ZERO CARBON IN UK HOMES
Britain sets sights on "zero carbon" homes
Jeremy Lovell, December 13, 2006 (Reuters via Yahoo News)
- Britain set out plans on Wednesday to help tackle global warming by making all new housing "zero carbon" within a decade.

- From 2016 green new homes should generate from renewable or low carbon sources at least as much electricity as they use…
Homes produce some 40 million tonnes of carbon a year or about one quarter of Britain's greenhouse gases, making them the third largest emitter after business and transport…

- There are a number of definitions of "zero carbon" ranging from using renewable building materials and transport fuel to sharply reducing emissions from usage -- including recycling household waste…[For this government initiative] the term "zero carbon" meant all emissions from power generation after construction and did not include…the "embodied" carbon in the building materials or transport to the site…
- Former World Bank chief economist Nicholas Stern said in October that urgent action on global warming was vital, and that delay would multiply the cost 20 times.
- Britain, a signatory to the Kyoto Protocol on curbing carbon emissions, has pledged to go even further and cut its own greenhouse gases by 60 percent by 2050 -- a target that is proving elusive and which environmentalists say is too timid.

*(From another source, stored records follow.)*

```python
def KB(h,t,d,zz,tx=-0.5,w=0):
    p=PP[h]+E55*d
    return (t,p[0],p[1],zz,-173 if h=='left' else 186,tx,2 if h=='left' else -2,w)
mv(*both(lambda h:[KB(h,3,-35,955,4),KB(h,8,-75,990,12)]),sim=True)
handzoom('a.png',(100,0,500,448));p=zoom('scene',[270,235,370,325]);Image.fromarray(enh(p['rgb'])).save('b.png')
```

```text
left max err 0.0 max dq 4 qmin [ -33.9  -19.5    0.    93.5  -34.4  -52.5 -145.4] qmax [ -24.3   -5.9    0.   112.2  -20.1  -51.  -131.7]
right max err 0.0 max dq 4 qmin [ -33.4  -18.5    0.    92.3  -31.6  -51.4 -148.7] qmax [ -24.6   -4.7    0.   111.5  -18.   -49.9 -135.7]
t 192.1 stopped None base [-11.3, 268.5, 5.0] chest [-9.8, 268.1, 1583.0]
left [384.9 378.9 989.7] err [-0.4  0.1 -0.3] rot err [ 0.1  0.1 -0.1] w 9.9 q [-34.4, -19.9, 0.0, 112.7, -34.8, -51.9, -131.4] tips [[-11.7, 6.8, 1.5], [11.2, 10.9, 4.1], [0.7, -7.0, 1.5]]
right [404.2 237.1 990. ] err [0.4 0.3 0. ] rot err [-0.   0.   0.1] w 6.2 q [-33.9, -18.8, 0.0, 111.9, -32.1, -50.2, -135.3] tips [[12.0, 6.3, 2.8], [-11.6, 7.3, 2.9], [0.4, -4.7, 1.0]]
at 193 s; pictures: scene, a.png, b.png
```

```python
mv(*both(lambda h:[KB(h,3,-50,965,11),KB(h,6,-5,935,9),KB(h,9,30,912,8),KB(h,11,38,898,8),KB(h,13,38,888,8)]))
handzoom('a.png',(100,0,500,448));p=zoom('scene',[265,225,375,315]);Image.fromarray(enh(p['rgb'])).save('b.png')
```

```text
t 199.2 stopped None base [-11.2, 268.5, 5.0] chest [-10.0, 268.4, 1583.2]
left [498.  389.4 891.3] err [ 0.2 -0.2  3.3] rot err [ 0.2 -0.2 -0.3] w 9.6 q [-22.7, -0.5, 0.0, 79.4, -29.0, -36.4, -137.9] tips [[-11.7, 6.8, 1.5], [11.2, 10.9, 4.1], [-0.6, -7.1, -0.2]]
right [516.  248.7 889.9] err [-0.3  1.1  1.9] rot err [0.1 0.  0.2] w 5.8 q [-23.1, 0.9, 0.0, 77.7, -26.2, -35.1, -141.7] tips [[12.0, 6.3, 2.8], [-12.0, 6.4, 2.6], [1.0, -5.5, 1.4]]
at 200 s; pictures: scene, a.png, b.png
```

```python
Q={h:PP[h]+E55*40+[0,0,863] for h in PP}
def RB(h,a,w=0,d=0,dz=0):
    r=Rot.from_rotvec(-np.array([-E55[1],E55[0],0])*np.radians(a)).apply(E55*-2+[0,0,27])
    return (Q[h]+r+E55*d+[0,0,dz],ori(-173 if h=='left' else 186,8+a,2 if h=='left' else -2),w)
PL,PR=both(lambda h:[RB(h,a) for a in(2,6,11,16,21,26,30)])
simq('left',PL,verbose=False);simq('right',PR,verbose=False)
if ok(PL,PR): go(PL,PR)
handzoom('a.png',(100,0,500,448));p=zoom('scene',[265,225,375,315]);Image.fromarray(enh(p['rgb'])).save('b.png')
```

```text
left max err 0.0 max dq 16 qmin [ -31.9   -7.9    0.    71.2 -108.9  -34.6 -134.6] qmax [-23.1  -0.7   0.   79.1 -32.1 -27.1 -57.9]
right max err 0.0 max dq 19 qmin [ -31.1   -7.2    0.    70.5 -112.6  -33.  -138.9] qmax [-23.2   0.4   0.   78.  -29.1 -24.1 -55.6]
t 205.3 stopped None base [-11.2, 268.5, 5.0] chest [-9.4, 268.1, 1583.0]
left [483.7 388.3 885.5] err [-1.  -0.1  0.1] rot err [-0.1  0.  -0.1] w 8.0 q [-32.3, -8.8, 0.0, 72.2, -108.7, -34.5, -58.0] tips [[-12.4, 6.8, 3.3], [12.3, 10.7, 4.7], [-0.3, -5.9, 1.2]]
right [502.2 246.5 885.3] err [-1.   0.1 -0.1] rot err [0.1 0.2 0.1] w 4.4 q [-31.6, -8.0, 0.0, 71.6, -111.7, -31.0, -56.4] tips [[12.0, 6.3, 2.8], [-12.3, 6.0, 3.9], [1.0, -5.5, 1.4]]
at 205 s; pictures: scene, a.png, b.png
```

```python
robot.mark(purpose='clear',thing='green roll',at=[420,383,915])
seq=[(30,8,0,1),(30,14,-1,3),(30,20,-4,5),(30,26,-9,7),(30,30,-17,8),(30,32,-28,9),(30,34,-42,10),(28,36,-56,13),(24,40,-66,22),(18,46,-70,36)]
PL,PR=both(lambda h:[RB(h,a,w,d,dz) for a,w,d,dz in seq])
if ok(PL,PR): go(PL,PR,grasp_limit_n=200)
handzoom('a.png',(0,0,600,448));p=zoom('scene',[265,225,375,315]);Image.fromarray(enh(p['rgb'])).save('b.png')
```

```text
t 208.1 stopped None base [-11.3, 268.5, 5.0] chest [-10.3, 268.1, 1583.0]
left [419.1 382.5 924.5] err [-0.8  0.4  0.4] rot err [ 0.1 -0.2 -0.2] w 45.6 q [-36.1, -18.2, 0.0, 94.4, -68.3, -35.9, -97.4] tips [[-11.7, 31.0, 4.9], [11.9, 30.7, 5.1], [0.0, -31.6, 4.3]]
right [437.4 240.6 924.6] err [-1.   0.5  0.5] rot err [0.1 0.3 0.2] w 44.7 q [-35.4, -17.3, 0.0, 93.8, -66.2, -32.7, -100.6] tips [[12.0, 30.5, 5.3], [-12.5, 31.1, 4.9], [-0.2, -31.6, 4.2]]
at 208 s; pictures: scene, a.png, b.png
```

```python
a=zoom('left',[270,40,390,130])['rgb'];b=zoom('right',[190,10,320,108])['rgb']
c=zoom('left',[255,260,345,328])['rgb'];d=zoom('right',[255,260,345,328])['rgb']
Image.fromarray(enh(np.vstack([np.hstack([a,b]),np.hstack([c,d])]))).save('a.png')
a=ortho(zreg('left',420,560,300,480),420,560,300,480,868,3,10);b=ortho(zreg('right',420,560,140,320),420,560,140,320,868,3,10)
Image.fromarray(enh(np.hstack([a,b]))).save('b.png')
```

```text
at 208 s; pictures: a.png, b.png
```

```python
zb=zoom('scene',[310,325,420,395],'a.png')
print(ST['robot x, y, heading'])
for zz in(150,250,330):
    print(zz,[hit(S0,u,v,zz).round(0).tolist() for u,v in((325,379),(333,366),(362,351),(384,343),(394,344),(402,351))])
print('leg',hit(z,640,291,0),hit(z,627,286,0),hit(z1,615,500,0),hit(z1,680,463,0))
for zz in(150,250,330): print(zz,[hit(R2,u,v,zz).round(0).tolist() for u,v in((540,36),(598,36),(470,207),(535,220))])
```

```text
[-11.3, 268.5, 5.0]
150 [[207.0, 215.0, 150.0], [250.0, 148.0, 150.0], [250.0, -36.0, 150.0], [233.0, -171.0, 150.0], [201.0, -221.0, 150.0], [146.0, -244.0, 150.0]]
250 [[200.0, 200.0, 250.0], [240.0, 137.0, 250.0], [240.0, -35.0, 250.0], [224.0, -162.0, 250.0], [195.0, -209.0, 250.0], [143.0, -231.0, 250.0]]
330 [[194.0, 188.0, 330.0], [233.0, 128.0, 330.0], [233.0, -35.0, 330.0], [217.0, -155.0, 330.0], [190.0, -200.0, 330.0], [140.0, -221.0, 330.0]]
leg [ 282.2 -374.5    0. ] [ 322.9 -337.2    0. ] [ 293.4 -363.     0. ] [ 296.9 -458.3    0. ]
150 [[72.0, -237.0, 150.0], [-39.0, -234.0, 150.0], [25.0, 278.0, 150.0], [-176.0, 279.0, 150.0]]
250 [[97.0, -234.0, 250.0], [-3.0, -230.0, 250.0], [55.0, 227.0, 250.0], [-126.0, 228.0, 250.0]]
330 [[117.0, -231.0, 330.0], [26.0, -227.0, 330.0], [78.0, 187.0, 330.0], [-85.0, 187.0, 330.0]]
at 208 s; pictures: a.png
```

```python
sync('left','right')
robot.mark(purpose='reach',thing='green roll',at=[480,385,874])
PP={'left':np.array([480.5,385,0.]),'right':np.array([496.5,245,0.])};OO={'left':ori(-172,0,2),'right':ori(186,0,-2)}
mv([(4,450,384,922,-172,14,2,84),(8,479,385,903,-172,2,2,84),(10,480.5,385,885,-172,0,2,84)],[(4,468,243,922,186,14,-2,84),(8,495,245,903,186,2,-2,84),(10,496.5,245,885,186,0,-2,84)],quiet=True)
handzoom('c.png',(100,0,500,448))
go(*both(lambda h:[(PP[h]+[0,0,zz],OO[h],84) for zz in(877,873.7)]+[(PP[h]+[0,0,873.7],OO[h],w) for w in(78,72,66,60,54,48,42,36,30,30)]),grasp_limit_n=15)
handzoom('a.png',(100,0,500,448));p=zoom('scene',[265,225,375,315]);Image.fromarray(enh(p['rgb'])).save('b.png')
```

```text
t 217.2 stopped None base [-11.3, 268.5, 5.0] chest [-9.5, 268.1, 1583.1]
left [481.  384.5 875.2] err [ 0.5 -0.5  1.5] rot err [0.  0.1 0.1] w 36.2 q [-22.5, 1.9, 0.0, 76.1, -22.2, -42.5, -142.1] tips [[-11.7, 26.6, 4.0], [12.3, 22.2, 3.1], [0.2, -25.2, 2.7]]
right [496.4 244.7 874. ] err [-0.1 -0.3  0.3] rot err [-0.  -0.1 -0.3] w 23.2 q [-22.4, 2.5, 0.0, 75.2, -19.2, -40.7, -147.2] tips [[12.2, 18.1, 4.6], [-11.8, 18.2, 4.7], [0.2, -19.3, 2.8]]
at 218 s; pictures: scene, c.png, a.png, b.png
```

- top rated houses would be energy efficient and use renewables like solar panels, rooftop wind turbines, wood pellets, mini combined heat and power stations…regulations would be tightened to ensure all new buildings were environmentally friendly…tax breaks [would] encourage home buyers to opt for green homes…Environmentalists welcomed the move, noting that although new homes now accounted for a fraction of the housing stock they would constitute about one-third of the total by mid-century.